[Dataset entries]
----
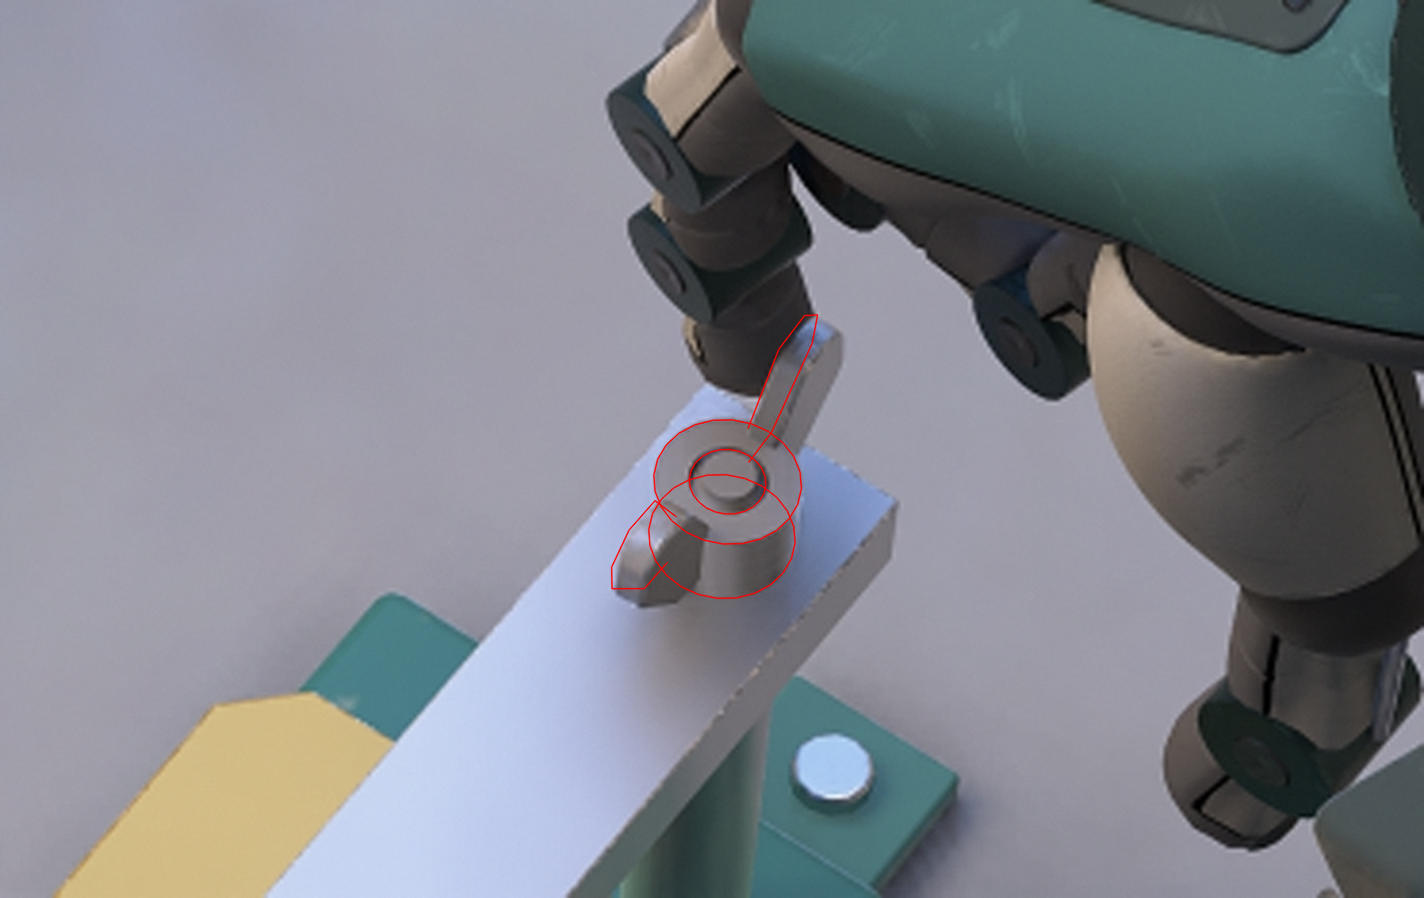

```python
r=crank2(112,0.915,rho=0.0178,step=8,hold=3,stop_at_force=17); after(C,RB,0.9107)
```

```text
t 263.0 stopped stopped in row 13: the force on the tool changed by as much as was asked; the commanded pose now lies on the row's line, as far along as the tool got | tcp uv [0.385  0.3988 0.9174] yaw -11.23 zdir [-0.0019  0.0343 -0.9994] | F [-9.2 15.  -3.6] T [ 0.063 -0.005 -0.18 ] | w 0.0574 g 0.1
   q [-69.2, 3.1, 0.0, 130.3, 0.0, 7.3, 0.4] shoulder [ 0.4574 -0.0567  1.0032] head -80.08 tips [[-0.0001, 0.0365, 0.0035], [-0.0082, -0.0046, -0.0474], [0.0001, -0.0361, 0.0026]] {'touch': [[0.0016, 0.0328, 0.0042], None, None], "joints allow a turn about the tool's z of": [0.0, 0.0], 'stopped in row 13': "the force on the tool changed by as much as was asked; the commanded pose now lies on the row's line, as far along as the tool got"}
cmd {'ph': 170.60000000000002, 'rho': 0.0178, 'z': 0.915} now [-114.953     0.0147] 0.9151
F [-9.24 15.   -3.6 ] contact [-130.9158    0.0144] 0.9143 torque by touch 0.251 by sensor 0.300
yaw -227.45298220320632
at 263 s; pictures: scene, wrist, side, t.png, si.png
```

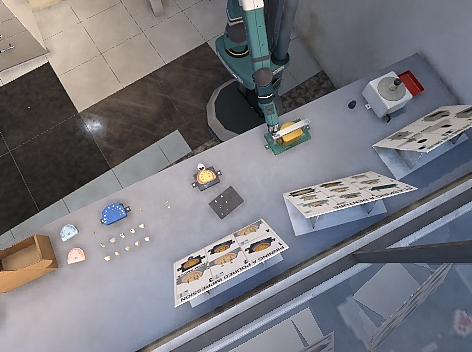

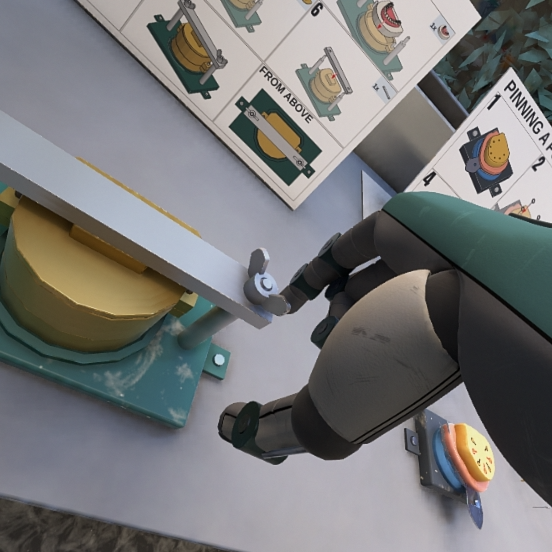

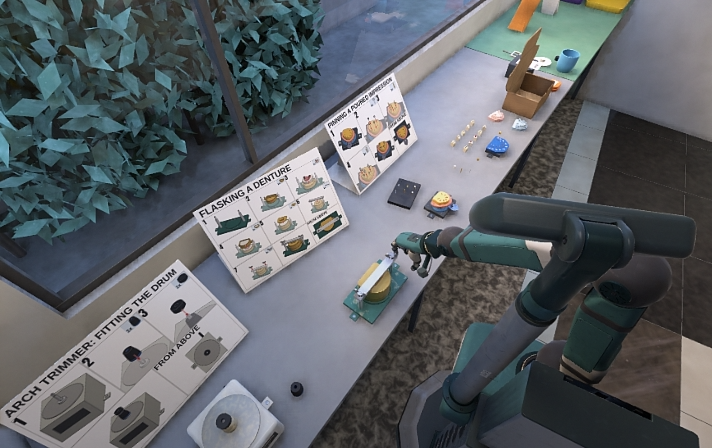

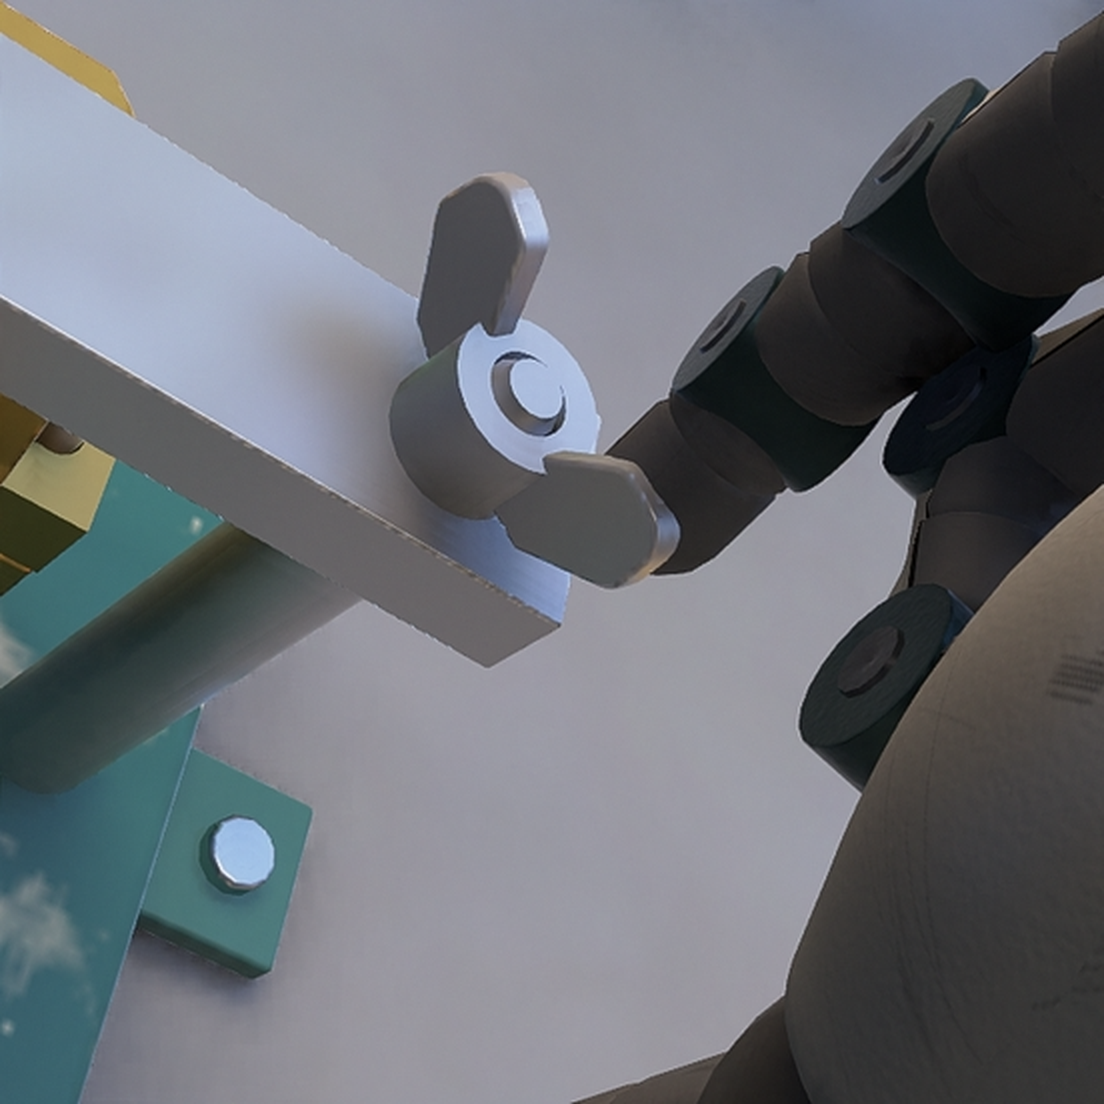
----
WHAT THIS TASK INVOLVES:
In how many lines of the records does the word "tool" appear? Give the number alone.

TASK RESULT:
2